The output of class by an object is classified by a majority vote of its neighbors. The object is assigned by its k nearest neighbors. If k = 1, then the object is locating the nearest neighbour in instance space and labelling the unknown instance with the same class label as that of the located (known) neighbour. A higher value of k results in a smoother, less locally sensitive function.
Support Vector Machine Algorithm
SVM is a powerful approach for pattern recognition especially for high dimensional, nonlinear problems. SVM has achieved better classification results in mental task and cognitive task classifications.
Recent developments on SVM have shown the need to consider multiple kernels. This provides flexibility and reflects the fact that typical learning problems often involve multiple, heterogeneous data sources. For appropriately designed kernels, the optimized combination weights can be used to understand which features are important for a specific recognition problem.
In this project, we applied the MKL-SVM algorithm to the classifications of mental task and cognitive task EEG signals.
It maps the input patterns into a higher dimension feature space through some nonlinear mapping where a linear decision surface is then constructed. In SVM, a kernel function implicitly maps samples to a feature space given by a feature mapping. Since there are different kernel types, it is often unclear what the most suitable kernel for a task at hand is, and hence the user may wish to combine several possible kernels. It is thus desirable to use an optimized kernel function that can fit the data structure well.
Discriminant analysis and SVMs have been used successfully in different MI-based Brain Computer Interface applications as they present an excellent empirical performance.
In SVM algorithms, the number of parameters that must be used is related to the number of training objects instead of the number of attributes.
In addition, to avoid the problem of overfitting the classifier and to reduce the sensitivity regarding the selection of training and testing sets, a cross-validation technique is needed.
Independent component analysis (ICA) is a kind of blind source separation technique that extracts statistically independent sources called independent components from a set of recorded signals.
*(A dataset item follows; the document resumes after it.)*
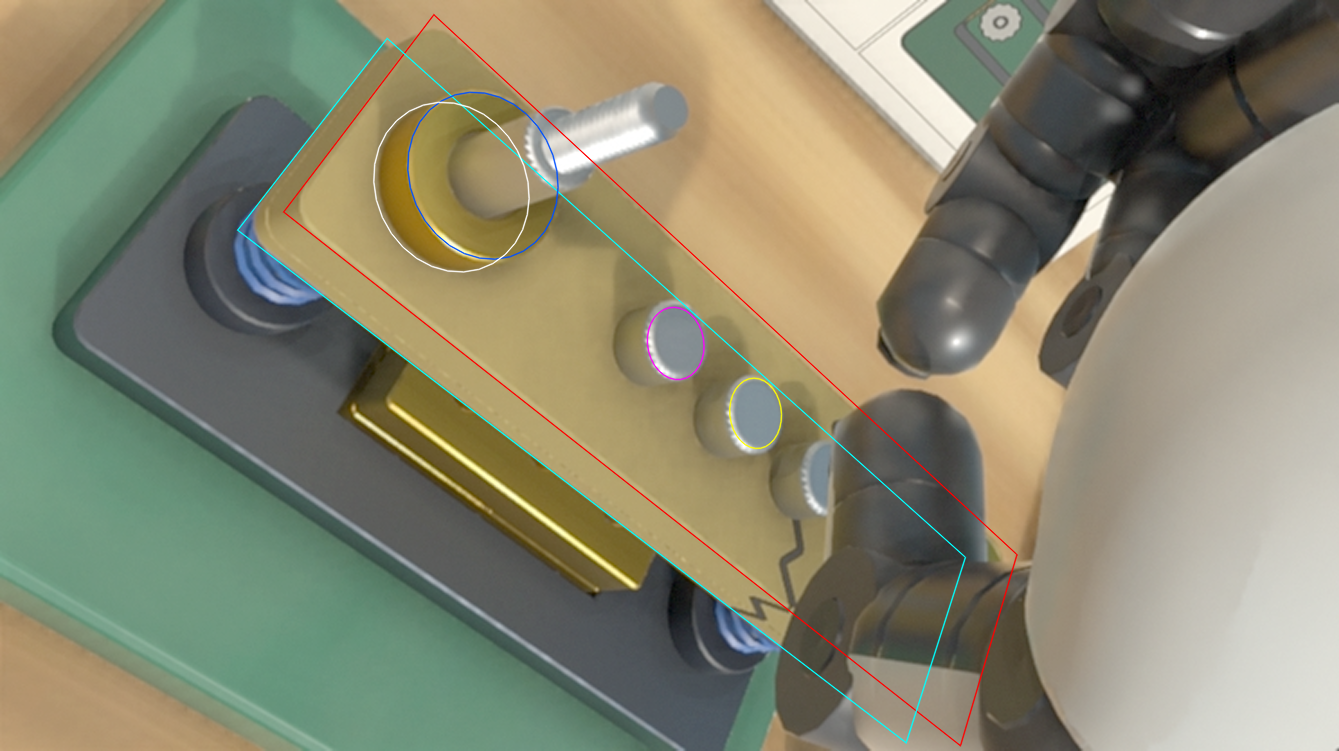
Empirical model decomposition (OEMD) is a self-adaptive signal processing and data driven method. Compared with classical time-frequency analysis methods, such as short time Fourier transform (STFT) and wavelet, it is based on the local characteristic time scales of a signal and could decompose the signal into a set of complete orthogonal components called intrinsic mode functions (IMFs) which are determined by the signal itself without prior knowledge about the signal.
RESULTS
The results obtained are encouraging. Without even using a recurrent neural network (which is the next logical step), the CNN is able to correctly classify the test subject’s brain-state about 8.5 times out of 10.
This is likely high enough to enable a new level of performance with brain-computer interface (BCI) technologies.
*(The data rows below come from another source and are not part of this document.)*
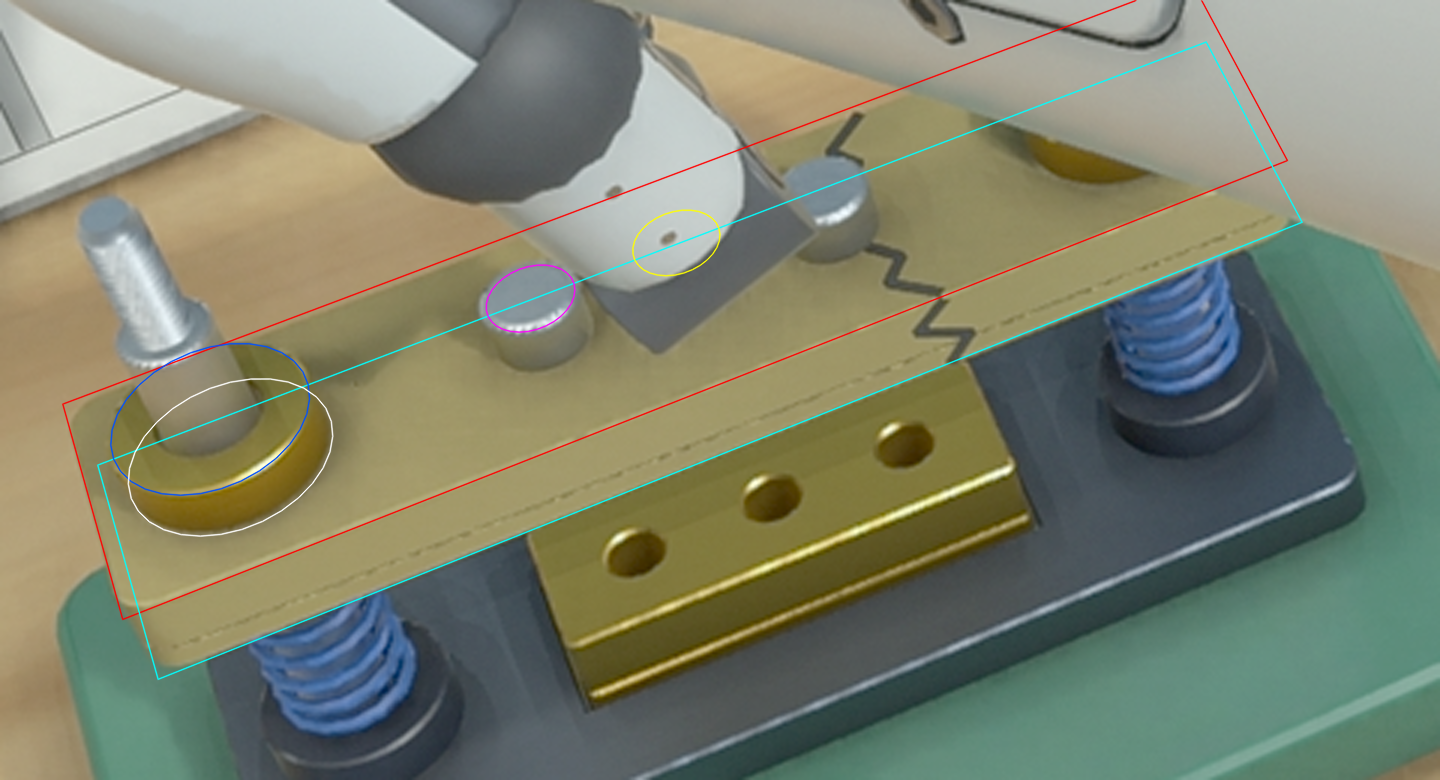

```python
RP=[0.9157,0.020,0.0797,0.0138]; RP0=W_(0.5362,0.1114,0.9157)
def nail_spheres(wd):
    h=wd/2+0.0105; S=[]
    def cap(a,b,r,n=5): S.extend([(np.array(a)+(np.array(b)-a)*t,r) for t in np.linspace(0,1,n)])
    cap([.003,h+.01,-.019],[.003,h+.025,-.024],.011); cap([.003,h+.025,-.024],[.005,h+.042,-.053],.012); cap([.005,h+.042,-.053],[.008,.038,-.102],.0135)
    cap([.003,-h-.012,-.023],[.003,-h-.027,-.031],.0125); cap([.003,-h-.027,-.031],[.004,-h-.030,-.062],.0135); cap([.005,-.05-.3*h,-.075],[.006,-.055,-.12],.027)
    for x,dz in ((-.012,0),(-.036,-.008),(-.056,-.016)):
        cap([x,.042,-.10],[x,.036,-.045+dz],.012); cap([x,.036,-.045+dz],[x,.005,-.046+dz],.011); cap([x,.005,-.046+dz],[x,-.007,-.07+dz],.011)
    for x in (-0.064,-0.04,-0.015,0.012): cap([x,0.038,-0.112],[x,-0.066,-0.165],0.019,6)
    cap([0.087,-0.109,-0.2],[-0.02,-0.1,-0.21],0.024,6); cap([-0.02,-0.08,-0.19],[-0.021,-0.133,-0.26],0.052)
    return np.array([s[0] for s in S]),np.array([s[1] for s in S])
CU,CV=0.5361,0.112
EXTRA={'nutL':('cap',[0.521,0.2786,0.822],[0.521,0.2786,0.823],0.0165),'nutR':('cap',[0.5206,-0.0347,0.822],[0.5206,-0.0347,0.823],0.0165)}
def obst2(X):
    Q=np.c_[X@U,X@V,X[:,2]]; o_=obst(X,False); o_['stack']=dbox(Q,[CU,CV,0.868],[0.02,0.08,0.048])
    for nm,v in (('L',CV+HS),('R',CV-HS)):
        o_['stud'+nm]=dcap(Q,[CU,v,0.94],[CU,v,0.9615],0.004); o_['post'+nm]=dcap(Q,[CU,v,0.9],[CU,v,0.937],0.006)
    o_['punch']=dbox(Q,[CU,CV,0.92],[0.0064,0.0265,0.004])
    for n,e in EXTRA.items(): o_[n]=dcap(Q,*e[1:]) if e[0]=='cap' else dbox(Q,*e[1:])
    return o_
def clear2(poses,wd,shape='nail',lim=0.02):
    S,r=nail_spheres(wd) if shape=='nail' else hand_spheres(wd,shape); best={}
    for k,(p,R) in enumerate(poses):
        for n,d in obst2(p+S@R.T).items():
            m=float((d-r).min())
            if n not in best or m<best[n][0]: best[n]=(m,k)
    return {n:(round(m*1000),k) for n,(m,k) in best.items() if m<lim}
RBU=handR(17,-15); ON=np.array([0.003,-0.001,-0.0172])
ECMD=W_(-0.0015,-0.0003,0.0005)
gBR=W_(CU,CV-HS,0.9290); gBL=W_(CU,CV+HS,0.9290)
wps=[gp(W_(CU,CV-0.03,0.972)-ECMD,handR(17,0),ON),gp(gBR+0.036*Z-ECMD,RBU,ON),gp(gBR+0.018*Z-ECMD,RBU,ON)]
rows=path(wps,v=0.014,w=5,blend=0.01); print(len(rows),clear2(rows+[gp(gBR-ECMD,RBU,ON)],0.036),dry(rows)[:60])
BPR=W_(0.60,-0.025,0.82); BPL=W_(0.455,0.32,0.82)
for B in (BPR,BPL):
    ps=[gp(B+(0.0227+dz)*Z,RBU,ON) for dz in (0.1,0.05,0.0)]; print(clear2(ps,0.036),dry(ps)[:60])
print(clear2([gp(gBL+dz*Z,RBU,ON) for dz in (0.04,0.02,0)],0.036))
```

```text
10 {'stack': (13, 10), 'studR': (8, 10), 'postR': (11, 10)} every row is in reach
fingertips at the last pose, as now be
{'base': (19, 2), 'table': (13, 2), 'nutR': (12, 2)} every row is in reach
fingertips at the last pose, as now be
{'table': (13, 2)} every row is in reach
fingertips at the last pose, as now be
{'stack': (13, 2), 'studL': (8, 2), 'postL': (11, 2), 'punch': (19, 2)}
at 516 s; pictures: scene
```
However, the best results were obtained when the network was trained on samples from the same recording session. While this may be practical for basic brain research, it would be less practical for use in BCI technology.
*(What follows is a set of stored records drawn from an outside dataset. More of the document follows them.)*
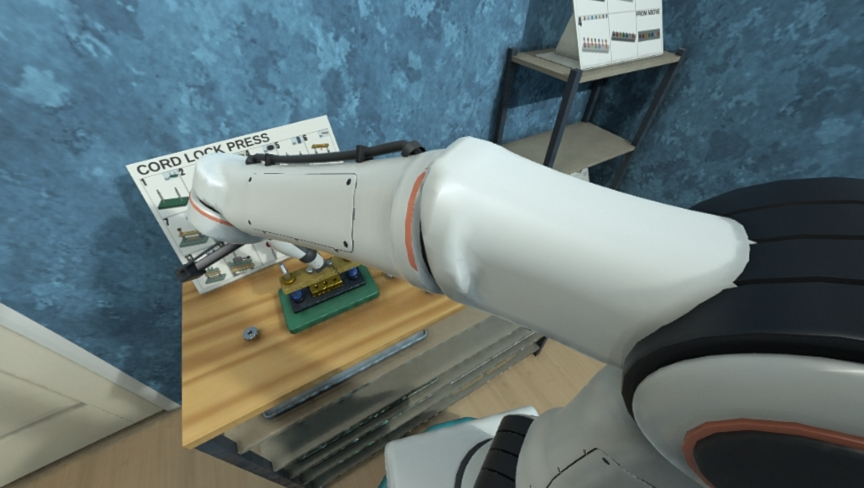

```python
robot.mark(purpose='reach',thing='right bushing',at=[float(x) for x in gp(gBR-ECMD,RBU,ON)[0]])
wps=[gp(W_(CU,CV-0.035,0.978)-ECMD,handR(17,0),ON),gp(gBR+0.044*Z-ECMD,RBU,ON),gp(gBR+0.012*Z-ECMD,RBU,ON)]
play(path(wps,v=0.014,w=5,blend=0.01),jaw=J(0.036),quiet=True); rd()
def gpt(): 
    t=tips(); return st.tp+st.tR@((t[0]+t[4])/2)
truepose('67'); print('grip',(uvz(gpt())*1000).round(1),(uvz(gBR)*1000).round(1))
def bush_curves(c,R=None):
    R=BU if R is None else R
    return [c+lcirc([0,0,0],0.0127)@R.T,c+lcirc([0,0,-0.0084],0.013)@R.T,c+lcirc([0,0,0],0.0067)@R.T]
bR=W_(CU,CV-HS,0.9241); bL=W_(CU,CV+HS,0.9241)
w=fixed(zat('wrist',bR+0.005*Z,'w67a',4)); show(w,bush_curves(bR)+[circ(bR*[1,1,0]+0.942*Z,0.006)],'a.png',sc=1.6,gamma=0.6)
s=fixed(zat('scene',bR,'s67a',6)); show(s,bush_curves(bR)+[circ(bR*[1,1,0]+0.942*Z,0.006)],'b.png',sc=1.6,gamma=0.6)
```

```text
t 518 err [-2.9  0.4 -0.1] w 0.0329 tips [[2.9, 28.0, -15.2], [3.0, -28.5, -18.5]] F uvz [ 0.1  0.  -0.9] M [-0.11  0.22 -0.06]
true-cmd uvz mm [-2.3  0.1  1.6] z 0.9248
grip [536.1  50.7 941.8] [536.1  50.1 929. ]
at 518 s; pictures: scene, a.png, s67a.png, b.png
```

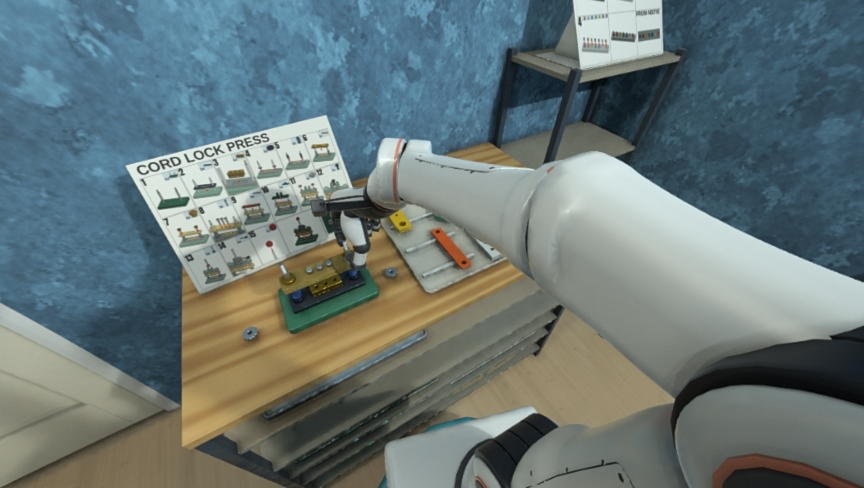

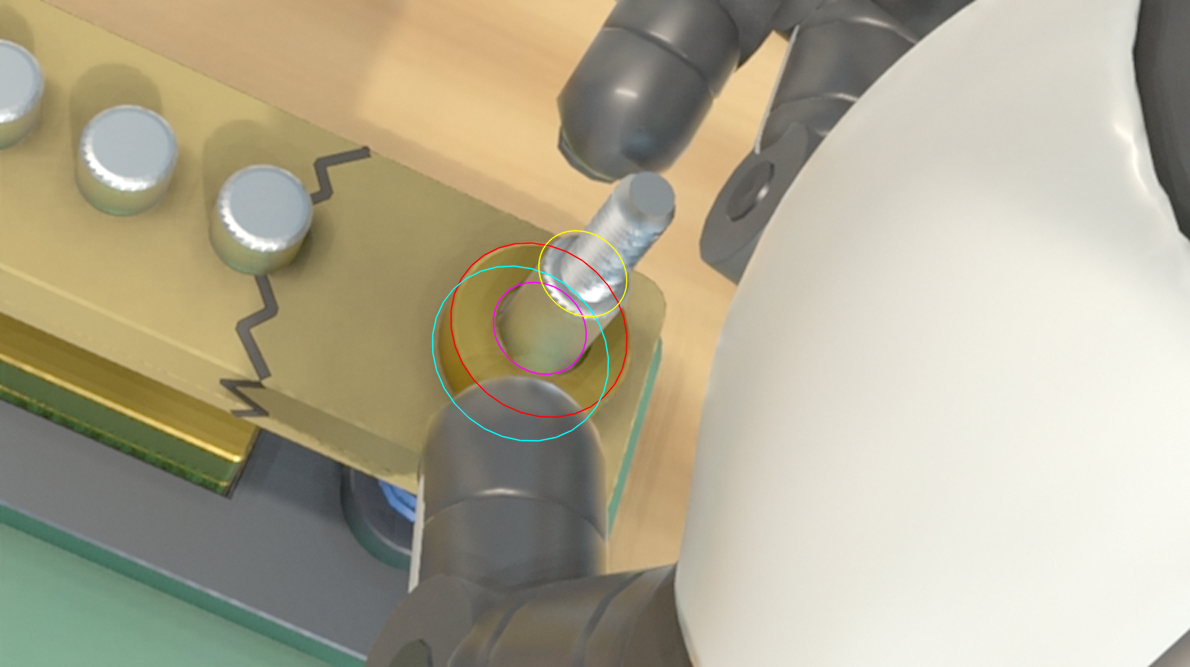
The results obtained suggest that while EEG signals do indeed generalize between individuals, there are still significant variations between individuals, which is an unsurprising finding.
This further suggests that using EEG for BCI will likely require an iterative approach of training on a large population and then fine tuning on a specific individual. It is therefore recommended that future research be done on the possible application of Transfer Learning techniques to the classification of EEG signals.
Technology Used:
Technologies used will be as follows:
1.Intel Optimized Python
2.Intel Optimized TensorFlow.
3.Scikit-Learn implementation for K-NNs and SVM
4.OpenVINO toolkit
5.Final prototype will be deployed on Intel Movidius to make it portable and affordable.